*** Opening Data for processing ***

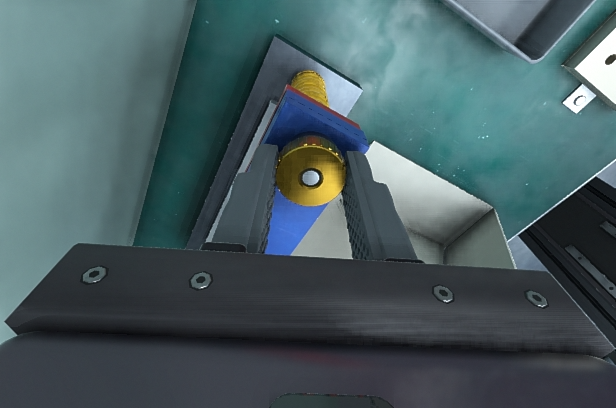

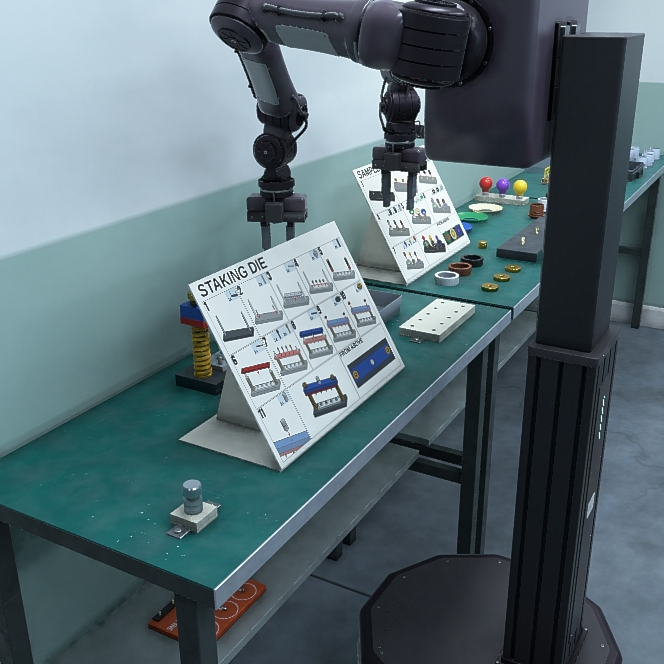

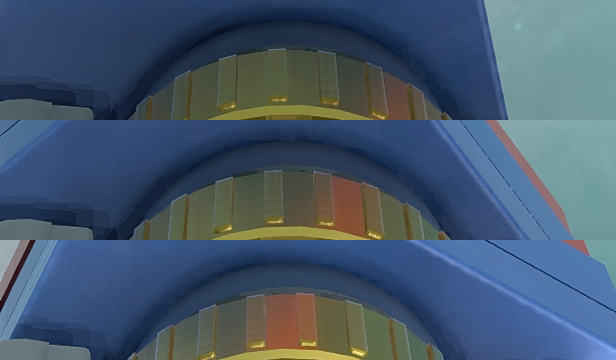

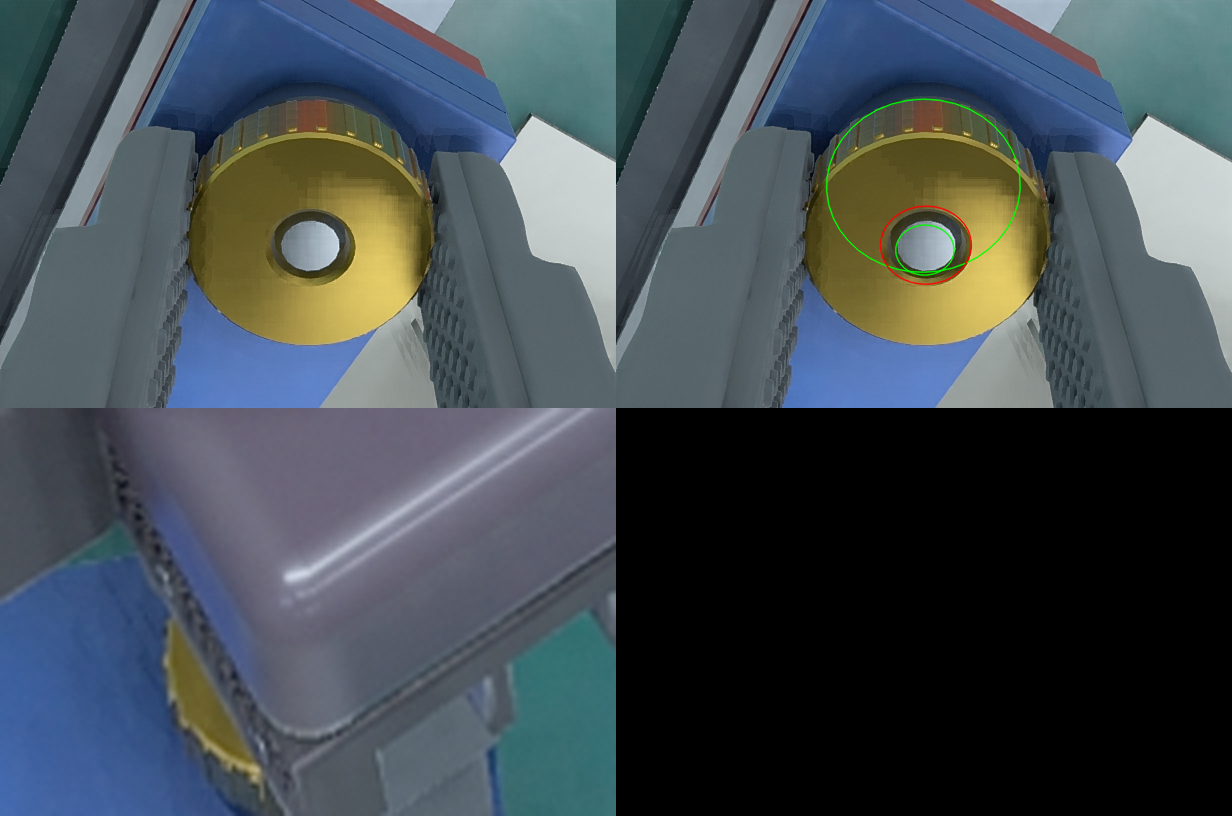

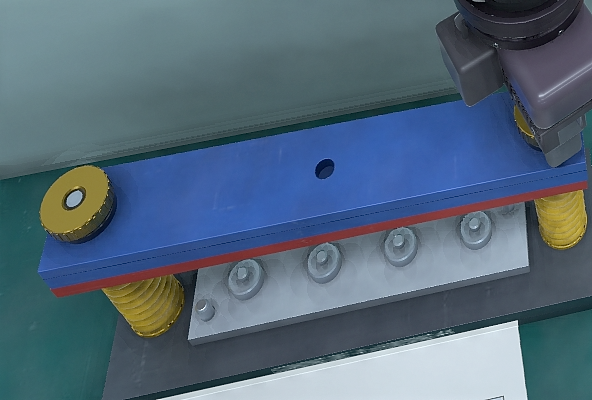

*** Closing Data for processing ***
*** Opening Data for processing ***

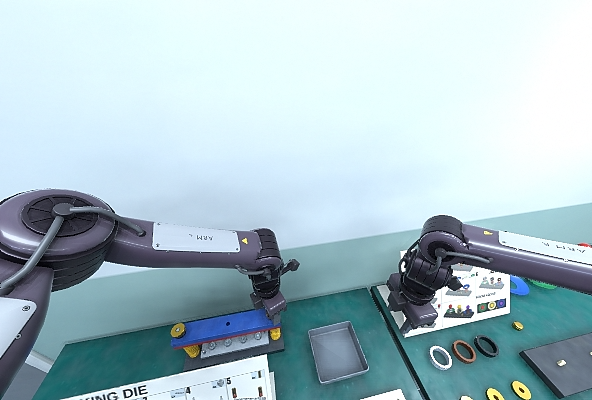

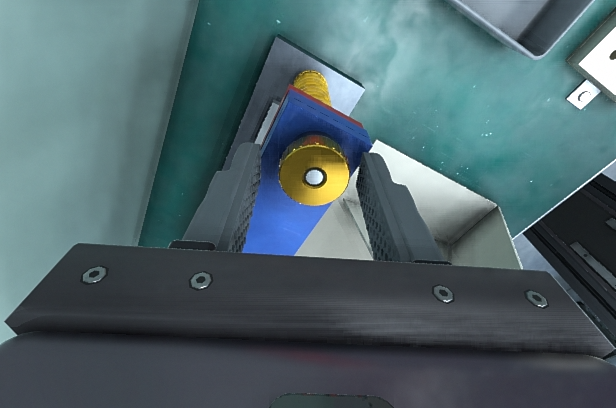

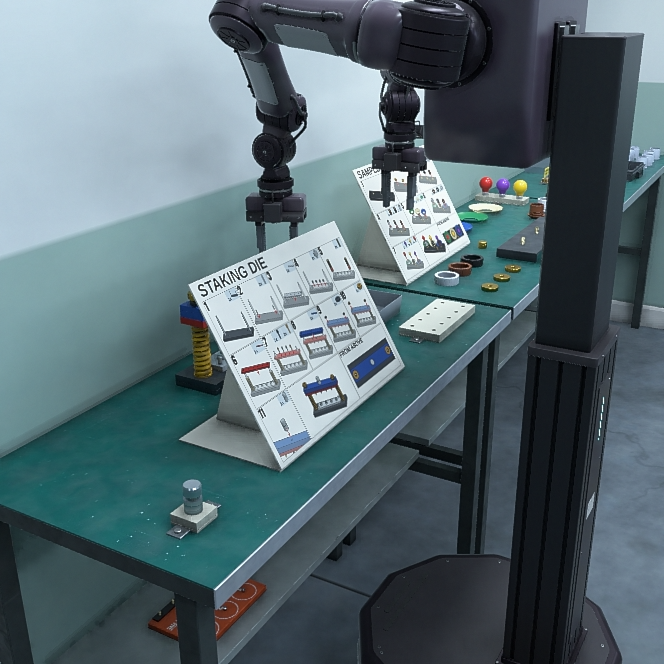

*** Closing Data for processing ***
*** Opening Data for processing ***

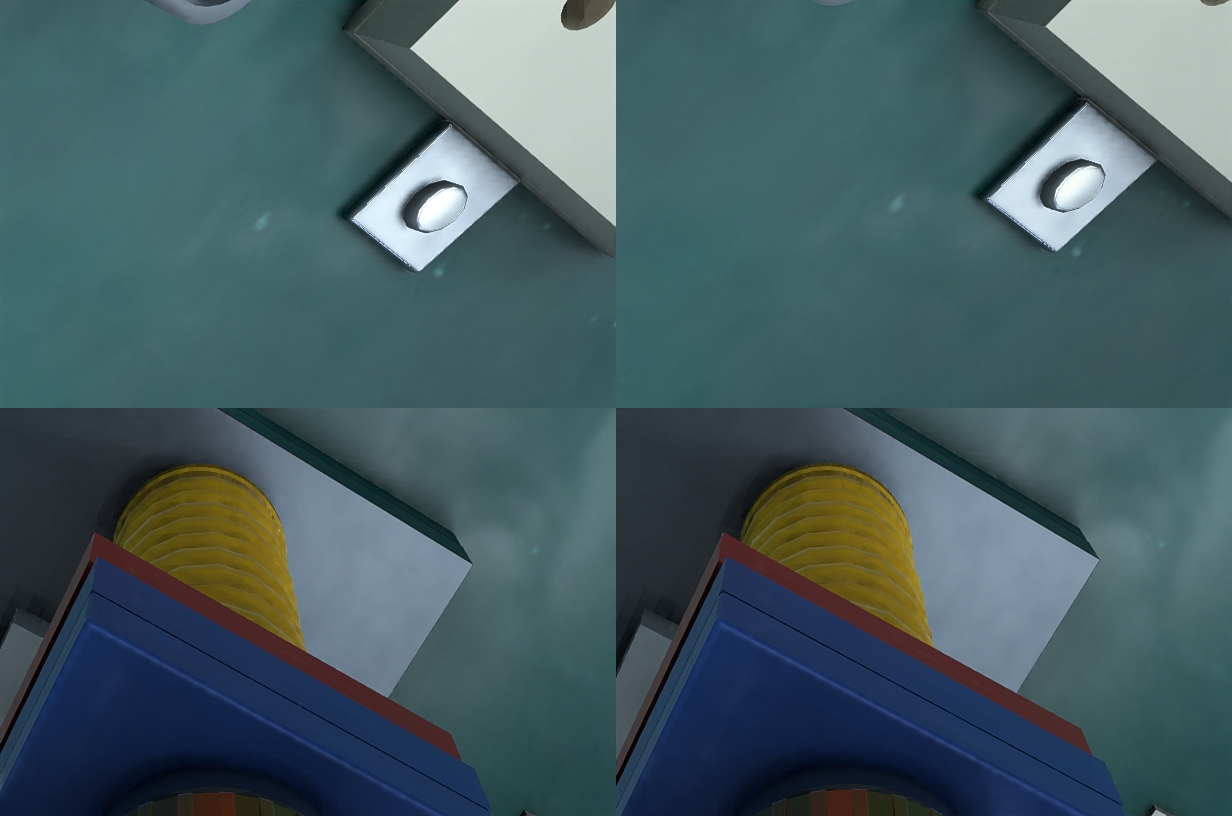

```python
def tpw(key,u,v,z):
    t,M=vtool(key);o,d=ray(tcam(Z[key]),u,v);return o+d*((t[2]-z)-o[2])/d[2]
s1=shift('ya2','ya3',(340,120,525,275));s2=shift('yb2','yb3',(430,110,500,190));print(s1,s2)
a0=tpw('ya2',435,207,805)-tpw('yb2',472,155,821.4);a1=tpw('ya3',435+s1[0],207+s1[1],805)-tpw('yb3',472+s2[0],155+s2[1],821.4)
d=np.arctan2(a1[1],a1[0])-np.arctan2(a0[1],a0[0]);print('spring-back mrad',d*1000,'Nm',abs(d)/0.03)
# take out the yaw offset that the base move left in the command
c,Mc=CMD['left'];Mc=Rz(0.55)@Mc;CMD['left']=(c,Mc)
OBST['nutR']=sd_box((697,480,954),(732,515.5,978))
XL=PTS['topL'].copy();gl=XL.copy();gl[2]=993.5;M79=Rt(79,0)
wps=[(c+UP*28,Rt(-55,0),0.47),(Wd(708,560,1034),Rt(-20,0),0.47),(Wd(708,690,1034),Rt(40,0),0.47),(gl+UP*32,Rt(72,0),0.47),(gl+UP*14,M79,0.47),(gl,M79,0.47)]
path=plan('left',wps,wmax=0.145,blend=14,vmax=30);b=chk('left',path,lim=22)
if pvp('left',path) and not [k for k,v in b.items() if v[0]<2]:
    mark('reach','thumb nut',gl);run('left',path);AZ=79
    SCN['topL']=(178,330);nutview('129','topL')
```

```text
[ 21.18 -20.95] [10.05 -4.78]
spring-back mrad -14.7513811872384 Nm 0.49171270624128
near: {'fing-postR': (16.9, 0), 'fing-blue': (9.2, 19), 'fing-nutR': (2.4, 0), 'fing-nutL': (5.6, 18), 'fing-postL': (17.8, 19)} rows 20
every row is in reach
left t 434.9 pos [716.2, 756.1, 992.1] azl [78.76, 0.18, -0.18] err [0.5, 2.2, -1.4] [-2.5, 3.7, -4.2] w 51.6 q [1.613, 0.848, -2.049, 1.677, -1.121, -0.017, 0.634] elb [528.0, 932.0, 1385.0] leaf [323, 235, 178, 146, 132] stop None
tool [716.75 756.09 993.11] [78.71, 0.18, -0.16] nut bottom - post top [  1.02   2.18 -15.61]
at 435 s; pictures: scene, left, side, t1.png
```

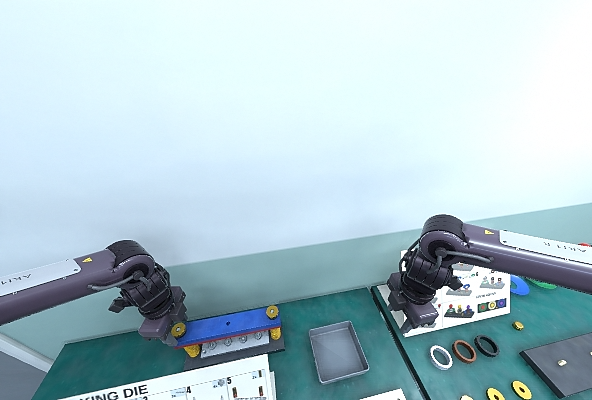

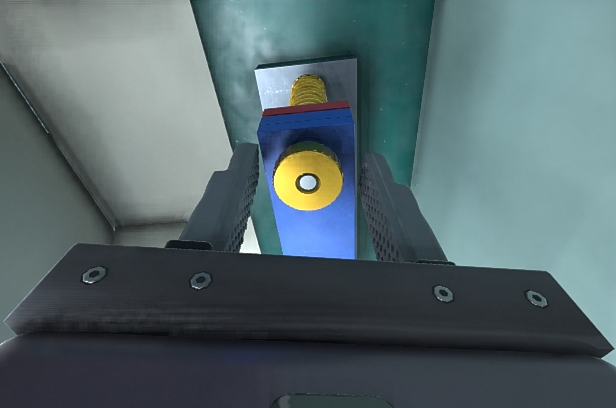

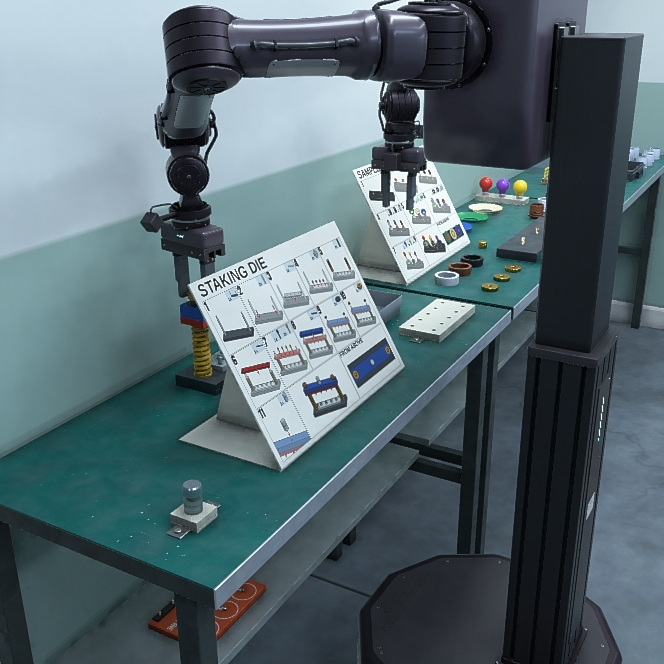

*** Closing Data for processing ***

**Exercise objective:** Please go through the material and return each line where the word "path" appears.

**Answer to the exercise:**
path=plan('left',wps,wmax=0.145,blend=14,vmax=30);b=chk('left',path,lim=22)
if pvp('left',path) and not [k for k,v in b.items() if v[0]<2]:
    mark('reach','thumb nut',gl);run('left',path);AZ=79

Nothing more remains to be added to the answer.